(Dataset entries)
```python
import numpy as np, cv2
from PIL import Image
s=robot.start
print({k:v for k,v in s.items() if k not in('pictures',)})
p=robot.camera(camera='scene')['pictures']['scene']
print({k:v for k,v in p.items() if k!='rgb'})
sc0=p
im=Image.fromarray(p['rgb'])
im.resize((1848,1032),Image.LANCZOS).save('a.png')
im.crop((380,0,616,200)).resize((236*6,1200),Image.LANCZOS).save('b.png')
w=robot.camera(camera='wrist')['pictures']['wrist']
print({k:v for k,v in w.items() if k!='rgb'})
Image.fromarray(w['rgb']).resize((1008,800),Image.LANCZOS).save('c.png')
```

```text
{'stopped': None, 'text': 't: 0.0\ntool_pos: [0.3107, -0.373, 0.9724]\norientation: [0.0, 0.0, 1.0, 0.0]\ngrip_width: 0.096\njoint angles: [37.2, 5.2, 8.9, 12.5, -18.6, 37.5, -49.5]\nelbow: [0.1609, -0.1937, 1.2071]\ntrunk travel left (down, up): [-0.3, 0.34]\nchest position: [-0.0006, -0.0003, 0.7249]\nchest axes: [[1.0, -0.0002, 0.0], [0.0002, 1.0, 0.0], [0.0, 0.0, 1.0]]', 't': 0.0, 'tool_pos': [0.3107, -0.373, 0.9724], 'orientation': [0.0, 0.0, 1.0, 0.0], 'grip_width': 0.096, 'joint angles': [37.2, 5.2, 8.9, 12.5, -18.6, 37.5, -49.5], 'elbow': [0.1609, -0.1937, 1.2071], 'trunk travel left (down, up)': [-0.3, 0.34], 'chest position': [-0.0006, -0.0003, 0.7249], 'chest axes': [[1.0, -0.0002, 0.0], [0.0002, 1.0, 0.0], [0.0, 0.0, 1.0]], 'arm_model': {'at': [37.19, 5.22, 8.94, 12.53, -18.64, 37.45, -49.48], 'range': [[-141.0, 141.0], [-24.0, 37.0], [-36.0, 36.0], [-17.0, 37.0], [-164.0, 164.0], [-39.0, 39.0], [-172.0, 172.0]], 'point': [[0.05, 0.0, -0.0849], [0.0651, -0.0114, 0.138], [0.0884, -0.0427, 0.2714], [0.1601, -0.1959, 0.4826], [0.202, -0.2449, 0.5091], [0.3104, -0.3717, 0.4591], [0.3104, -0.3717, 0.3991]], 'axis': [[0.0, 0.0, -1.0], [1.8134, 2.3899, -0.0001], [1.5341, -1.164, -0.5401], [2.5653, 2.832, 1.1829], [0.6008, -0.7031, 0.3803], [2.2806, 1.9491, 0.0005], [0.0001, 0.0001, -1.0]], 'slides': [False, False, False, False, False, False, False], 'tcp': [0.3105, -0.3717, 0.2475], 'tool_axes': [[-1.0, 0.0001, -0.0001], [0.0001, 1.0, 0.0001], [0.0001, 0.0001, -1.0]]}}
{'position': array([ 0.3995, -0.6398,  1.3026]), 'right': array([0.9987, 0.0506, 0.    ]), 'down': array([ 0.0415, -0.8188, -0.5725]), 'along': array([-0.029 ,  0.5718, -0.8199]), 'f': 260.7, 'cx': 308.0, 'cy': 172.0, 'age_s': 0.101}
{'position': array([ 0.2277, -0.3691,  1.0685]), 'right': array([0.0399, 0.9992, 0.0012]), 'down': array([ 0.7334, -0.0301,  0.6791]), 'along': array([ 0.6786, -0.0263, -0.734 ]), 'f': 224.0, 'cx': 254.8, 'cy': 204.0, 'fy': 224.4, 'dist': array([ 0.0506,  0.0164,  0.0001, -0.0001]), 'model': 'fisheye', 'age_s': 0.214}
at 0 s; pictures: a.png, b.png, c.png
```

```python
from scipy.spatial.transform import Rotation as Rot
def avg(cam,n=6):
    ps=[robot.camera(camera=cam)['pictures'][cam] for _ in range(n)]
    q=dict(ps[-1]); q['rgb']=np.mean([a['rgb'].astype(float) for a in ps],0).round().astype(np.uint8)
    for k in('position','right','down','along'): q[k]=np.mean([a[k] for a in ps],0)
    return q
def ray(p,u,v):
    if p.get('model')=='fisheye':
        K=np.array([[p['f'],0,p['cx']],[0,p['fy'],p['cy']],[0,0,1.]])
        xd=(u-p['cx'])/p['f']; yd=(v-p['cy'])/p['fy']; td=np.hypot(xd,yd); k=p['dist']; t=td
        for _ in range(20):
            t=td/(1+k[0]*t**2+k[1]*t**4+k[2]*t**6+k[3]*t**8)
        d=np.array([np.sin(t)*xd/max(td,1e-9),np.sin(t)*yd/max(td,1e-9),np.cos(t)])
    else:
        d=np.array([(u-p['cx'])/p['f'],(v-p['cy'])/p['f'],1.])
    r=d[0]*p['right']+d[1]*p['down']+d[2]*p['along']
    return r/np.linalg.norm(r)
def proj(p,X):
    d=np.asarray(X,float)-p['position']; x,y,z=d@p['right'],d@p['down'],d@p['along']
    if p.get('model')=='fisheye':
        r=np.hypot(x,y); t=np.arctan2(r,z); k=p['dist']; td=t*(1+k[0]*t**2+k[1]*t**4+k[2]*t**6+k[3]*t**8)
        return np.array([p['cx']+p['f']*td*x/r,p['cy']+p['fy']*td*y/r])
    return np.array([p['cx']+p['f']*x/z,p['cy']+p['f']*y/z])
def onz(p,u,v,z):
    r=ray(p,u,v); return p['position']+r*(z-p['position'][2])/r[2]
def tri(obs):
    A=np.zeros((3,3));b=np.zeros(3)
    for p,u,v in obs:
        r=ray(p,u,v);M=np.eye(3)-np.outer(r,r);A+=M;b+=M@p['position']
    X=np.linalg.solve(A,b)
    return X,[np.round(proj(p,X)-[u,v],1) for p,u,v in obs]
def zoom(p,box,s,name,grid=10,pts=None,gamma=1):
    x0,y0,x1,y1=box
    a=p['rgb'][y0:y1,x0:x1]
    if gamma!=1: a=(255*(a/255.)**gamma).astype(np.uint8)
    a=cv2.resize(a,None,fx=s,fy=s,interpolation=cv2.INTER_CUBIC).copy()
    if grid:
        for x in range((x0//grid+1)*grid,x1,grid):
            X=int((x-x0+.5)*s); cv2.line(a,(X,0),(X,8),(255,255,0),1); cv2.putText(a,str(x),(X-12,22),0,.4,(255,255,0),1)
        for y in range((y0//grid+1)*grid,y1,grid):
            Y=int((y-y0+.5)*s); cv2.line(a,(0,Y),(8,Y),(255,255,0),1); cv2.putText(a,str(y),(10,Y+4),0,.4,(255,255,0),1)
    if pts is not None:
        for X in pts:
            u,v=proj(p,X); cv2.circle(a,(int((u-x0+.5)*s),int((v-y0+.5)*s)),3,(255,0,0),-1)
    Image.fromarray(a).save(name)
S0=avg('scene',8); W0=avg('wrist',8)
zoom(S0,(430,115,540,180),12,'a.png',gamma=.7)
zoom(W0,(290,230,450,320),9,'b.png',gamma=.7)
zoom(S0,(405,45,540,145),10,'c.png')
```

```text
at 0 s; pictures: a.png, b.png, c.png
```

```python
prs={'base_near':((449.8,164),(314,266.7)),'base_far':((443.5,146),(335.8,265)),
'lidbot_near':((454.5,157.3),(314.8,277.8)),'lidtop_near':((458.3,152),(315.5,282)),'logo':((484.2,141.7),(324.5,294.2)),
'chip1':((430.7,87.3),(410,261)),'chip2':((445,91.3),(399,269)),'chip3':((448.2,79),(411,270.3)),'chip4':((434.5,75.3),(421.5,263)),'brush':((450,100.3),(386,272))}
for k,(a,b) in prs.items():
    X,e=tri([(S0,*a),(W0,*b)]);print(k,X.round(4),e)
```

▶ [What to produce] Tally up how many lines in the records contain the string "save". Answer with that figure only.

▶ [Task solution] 4